After the inter-Korean summit of June 2000, in which Kim Jong-il received South Korea President Kim Dae-jung in Pyongyang, the South Korean government discouraged such satires for fear of upsetting reconciliation with the North.
Still, from time to time South Koreans delight in appearing on TV flaunting the curly-haired bouffant hairstyle, platform shoes, and protruding stomach for which the Dear Leader was known before he disappeared from view for months after reportedly suffering a stroke in August 2008.
The wave of public appearances reported by the North Korean propaganda machine since then to show he's in good health convinces some analysts that North Korean actors are portraying the Dear Leader, too – but in dead seriousness.
"That's possible," says Choi Jin-wook, senior fellow and specialist on North Korea at the Korea Institute of National Unification. "These dictators always need look-alikes for security reasons. Kim Jong-il is giving 'on-the-spot guidance' too often for his health."
Mr. Choi also says that North Korean photo editors are likely pasting in old pictures of Kim from previous times when he was in good health.
Did Clinton meet with look-alike?
No one here, however, is ready to go as far as Japanese writer Toshimitsu Shigemura, who has written two books and numerous articles claiming that Kim has been seriously ill for the past decade and may even have died.
Mr.

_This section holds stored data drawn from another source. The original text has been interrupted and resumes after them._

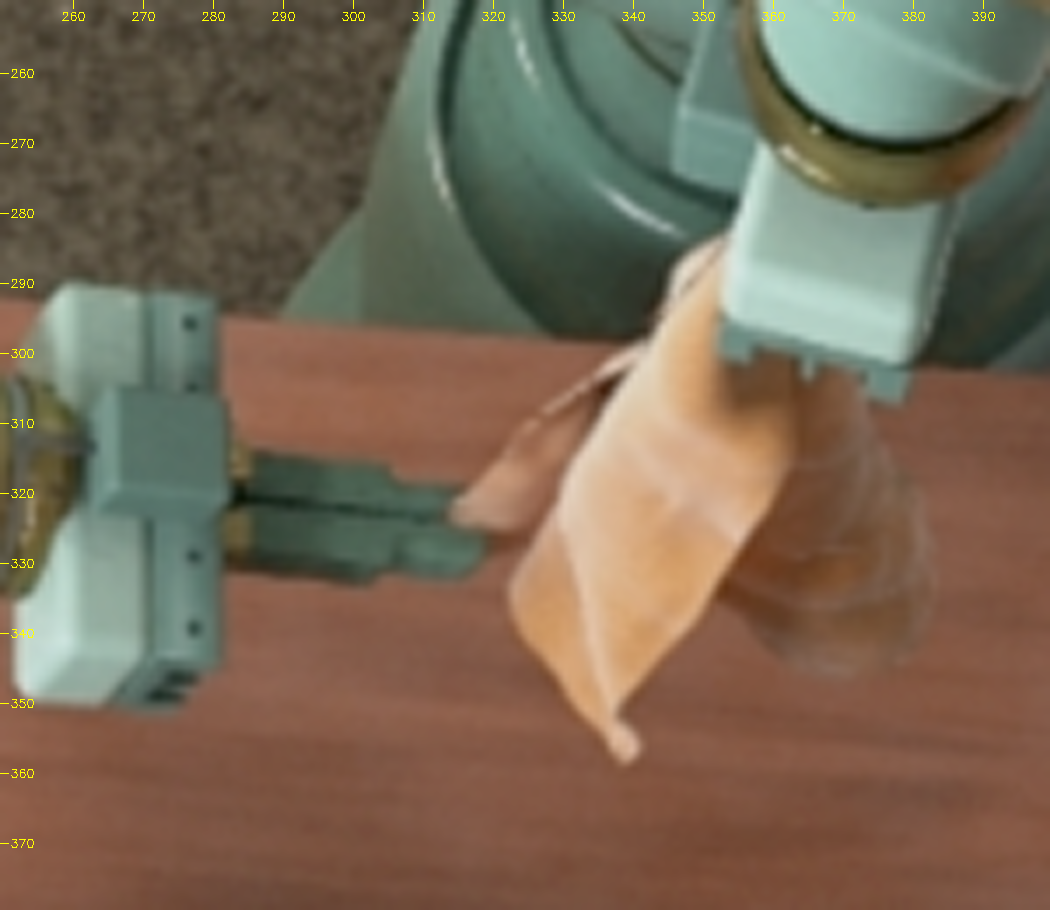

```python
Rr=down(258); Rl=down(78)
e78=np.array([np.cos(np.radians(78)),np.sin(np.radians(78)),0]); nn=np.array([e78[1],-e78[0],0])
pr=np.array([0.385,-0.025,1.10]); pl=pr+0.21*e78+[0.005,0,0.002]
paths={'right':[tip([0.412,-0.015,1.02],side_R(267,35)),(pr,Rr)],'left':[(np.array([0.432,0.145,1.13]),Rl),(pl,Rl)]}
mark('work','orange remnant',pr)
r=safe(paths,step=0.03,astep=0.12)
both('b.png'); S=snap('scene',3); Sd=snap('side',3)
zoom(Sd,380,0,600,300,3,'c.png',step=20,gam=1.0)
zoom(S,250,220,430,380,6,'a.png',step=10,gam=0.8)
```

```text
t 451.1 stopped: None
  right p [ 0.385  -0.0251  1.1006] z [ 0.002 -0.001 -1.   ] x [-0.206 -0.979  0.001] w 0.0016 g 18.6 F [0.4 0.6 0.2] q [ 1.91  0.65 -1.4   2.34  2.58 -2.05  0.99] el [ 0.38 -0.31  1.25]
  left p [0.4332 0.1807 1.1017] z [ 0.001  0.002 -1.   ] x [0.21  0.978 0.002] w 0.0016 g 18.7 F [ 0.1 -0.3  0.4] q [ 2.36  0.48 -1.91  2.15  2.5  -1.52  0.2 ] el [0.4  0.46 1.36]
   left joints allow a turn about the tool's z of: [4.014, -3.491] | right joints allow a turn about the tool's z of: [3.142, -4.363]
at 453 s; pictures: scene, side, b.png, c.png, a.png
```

Shigemura says that if the real Kim, looking wan and weak, appeared before the Supreme People's Assembly several days after North Korea fired a long-range missile on April 5, then it must have been a look-alike who hosted former US President Bill Clinton in August.
"They were totally different people," says Mr. Shigemura, a former correspondent for Mainichi Shimbun, a major Japanese newspaper, who now teaches international relations at Waseda University in Tokyo. "In August, he looked very healthy."
Shigemura suspects that a skilled actor delivered the lines to Mr. Clinton during their three-hour, 17-minute meeting, which ended with Mr. Clinton flying back to the US with two journalists who had been held for 140 days.
Shigemura is equally convinced that an actor played Kim in recent meetings with China's prime minister, Wen Jiabao, and the head of Hyundai Asan, the South Korean company responsible for developing special economic and tourist complexes in North Korea.
After the June 2000 summit, says Shigemura, Kim "was bedridden with diabetes" and "cannot walk by himself." He cites the names of three Japanese who claim to have met his look-alikes, including one who was told flatly, "I am a double."
One of them, a magician named Princess Tenko, Shigemura describes as a "close friend" of Kim, saw him more than once in visits to Pyongyang.
Fully self-possessed
Some analysts here, however, have trouble with Shigemura's analysis.
"There have been such rumors," says Kim Tae-woo, a veteran North Korea specialist at the Korea Institute of Defense Analyses. "Dictators usually do that, but we don't know whether this is real or fake."
The North Korean leader's preoccupation these days, he says, is arranging the succession of his youngest son, Kim Jong-un, still in his late 20s.
Ryoo Kihl-jae, professor at the University of North Korean Studies, is dubious about such reports. Kim Jong-il's brother-in-law, Jang Song-taek, appears to be the most powerful figure after the Dear Leader, he says, "but his authority stems from Kim Jong-il" and two or three generals are vying for control.
For now, says Mr. Ryoo, Kim is "living well," and the reports of a double standing in for him are "just imagination."